Klara’s Truth is my debut novel, and my first published piece ever, other than an article I wrote for the Medium’s blog Invisible Illness at the beginning of the pandemic. A friend recently asked me if I’ve always been a writer, and I replied, “Actually, no.” He was a bit surprised. I thought back to writing as a kid. I spent much of fourth grade, writing about a girl named Elvira in a black and white composition notebook. She grew larger and larger over time, finally becoming big and heavy enough to sit on and squash whomever she chose. It was therapeutic and gave me a voice. I believe that was my first journaling experience. Although I didn’t know it at the time, I was clearly Elvira and Elvira was me. Since then, I began journaling on and off in my later 20’s and 30’s. By my 40’s, I was writing stories for myself privately. Every now and then, I’d share something with my husband.

And then, something happened. After a number of years of working as a psychotherapist, as well as having my own personal therapy, I began writing a story that kept going and going. It felt like the story was writing me, rather than the other way around. I believe other writers speak about this as well. I began writing a piece I would eventually call Artifacts. It began with a middle-aged female archaeologist, just as Klara’s Truth does, but she flew to the Yucatán by the second chapter of the book to co-lead an archaeological dig rather than to Warsaw to find her father’s family. It was important to me that Klara, the protagonist, was an archaeologist because her job involved digging for ancient artifacts, just as mine does as a psychotherapist. The difference was that I was helping others excavate their personal emotional and narrative memory, and she was helping society excavate its communal cultural and anthropological memory. The original title Artifacts was a play on the word, as to me; it expressed both physical remnants of our collective past as well as individual emotional ones.

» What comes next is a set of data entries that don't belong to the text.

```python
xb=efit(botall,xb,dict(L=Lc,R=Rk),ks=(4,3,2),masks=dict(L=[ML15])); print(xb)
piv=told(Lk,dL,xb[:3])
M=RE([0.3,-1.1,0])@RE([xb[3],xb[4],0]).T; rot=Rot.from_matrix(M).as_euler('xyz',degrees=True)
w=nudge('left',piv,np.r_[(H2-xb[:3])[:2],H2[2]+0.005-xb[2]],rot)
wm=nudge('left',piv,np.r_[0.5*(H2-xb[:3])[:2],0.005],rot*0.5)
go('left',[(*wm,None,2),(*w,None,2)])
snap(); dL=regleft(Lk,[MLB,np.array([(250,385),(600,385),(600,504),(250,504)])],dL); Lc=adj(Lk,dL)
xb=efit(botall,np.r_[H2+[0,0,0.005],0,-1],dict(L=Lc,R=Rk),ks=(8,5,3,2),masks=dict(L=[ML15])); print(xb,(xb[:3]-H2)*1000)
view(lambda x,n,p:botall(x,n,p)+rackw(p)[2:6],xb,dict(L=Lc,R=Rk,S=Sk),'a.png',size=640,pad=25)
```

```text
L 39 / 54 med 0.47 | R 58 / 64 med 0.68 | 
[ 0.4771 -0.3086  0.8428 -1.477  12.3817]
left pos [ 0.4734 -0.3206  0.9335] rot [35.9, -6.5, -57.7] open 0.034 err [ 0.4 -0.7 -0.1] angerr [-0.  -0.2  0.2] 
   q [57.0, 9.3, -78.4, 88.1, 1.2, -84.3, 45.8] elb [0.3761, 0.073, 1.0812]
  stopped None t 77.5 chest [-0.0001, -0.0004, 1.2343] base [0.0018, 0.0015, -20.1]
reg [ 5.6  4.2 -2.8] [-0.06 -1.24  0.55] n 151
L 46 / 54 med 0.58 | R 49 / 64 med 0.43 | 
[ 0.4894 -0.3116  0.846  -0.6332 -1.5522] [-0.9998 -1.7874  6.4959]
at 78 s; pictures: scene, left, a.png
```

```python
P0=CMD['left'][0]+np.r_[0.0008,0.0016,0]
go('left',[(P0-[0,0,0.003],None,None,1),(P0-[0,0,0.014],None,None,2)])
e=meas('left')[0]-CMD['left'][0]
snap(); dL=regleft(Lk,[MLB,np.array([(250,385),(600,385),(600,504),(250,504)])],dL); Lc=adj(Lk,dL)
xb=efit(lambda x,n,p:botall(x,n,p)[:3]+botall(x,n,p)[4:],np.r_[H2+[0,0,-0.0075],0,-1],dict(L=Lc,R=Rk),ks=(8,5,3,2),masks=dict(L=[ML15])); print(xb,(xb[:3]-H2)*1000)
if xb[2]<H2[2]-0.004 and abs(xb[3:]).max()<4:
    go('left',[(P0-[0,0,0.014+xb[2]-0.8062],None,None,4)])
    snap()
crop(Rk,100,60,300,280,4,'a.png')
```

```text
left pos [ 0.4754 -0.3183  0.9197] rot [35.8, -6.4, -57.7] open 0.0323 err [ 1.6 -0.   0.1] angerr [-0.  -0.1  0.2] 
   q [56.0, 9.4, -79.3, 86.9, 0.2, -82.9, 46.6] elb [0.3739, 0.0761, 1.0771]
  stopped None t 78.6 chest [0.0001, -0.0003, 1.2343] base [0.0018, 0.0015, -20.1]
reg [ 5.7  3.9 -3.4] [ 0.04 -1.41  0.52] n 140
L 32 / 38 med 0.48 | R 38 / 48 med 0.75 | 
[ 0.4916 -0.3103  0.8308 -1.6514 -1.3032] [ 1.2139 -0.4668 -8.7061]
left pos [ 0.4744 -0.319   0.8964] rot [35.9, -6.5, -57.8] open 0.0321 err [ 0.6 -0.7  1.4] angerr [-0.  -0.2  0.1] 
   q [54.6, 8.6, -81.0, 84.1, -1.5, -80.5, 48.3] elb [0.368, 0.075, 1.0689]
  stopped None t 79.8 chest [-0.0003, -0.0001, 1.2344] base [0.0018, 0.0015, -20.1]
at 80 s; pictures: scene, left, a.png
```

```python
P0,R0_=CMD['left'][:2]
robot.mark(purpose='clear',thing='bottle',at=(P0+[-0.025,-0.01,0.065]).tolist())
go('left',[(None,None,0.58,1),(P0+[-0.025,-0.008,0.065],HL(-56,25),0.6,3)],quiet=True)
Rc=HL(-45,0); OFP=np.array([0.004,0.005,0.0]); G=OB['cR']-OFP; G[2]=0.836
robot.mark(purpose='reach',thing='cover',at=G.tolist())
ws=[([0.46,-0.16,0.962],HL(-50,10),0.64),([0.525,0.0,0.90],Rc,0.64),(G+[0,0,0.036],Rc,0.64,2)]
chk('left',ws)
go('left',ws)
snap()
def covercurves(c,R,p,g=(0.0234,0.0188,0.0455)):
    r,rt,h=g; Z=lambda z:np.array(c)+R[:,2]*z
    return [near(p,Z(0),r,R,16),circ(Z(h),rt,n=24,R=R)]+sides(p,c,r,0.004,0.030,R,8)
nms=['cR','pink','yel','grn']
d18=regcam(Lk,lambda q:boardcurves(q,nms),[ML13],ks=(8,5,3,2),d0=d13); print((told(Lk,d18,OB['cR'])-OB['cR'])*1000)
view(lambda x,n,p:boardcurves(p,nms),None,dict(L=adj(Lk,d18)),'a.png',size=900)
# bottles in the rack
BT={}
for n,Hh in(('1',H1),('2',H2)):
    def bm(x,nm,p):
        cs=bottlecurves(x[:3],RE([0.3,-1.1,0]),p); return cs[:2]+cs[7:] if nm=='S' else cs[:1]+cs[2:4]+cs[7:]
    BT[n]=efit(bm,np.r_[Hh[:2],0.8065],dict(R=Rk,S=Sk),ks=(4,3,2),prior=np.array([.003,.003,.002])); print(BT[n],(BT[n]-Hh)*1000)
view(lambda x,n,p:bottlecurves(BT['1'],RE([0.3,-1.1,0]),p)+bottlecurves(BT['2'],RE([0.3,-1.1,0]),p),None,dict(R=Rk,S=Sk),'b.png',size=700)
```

However, the novel Artifacts was not to be, as I was told on multiple occasions that my novel was not one but two books— the first half taking place in the Yucatán, and the second, mostly set in Poland. After much resistance, I finally accepted that if I were to get my novel published, I would have to cut out the whole first Yucatán part, which I did with a heavy heart. No writer wants to delete what feels like an integral part of their story to which they are wed. Perhaps there’s a budding prequel in all of this.

I’ve always thought of myself as a psychotherapist, working in this profession for over twenty-five years. More recently, identifying as a writer is novel for me. Even writing this blog post as a part of my website is a first. I feel like I’m on the precipice of something very exciting and new, as I take a huge leap into the unknown. Thank you for sharing this experience with me. We all wear many hats. We just have to be willing to keep trying new ones on so that we can more completely become who we’re meant to be.